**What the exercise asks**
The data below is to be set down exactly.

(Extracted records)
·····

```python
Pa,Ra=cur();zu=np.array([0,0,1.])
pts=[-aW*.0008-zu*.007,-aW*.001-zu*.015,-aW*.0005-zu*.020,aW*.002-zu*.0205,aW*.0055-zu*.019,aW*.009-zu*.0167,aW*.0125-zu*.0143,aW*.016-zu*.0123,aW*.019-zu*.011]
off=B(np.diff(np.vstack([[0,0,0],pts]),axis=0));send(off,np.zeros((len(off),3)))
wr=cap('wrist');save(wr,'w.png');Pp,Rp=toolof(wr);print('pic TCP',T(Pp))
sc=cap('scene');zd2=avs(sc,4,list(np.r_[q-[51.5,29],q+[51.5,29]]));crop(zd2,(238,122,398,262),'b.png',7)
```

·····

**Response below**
```python
Pa,Ra=cur();zu=np.array([0,0,1.])
pts=[-aW*.0008-zu*.007,-aW*.001-zu*.015,-aW*.0005-zu*.020,aW*.002-zu*.0205,aW*.0055-zu*.019,aW*.009-zu*.0167,aW*.0125-zu*.0143,aW*.016-zu*.0123,aW*.019-zu*.011]
off=B(np.diff(np.vstack([[0,0,0],pts]),axis=0));send(off,np.zeros((len(off),3)))
wr=cap('wrist');save(wr,'w.png');Pp,Rp=toolof(wr);print('pic TCP',T(Pp))
sc=cap('scene');zd2=avs(sc,4,list(np.r_[q-[51.5,29],q+[51.5,29]]));crop(zd2,(238,122,398,262),'b.png',7)
```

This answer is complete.